Horowitz is understood to have contacted US intelligence agencies asking whether Maltese professor Joseph Mifsud, who interacted with Trump campaign adviser George Papadopoulos regarding emails stolen from Democratic presidential candidate Hllary Clinton in 2016, was in fact a secret American asset, which they denied.
His draft report will include details of his exchange with Durham and conclude that the FBI did have cause to investigate the Trump campaign and had committed no wrongdoing, a verdict Barr is thought to dispute.
“[Horowitz's] excellent work has uncovered significant information that the American people will soon be able to read for themselves,” a spokeswoman for the Justice Department told The Post. “Rather than speculating, people should read the report for themselves next week, watch the Inspector General’s testimony before the Senate Judiciary Committee and draw their own conclusions about these important matters.”

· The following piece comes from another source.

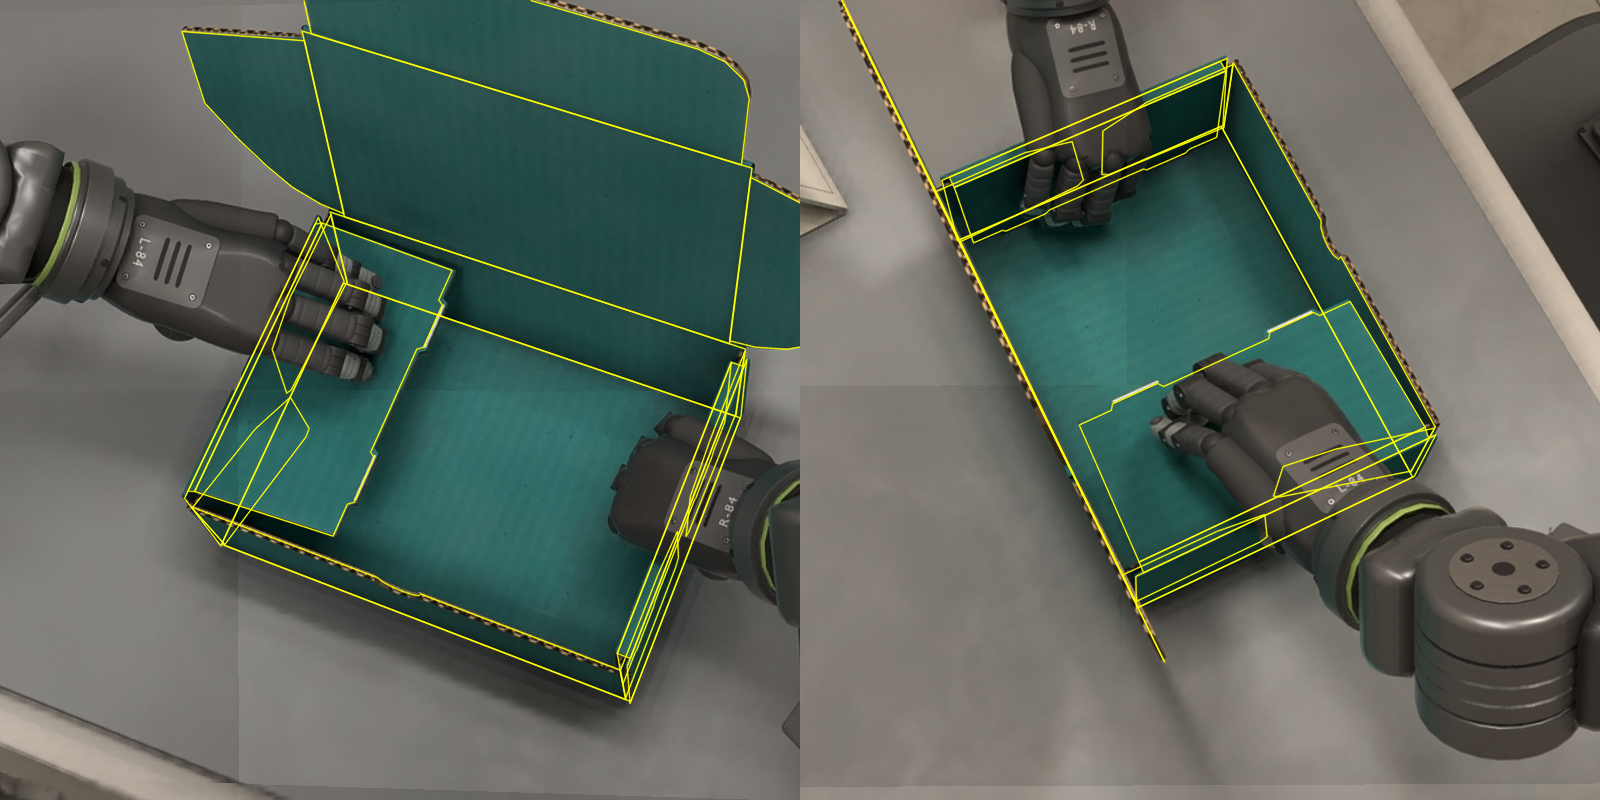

Trump was asked about the report on Monday and attempted to pre-spin the outcome: "We have to read it and see it but I think there's a lot of devastating things in that report. But we'll see what happens."
Nancy Pelosi to give statement on 'status of impeachment inquiry'
We're hearing that the House speaker will be giving an update on the inquiry at 9am EST (2pm GMT) today from the Speaker’s Balcony Hallway, the same spot from which she first announced the impeachment proceedings would be going ahead back in September.
We will of course cover what she has to say right here.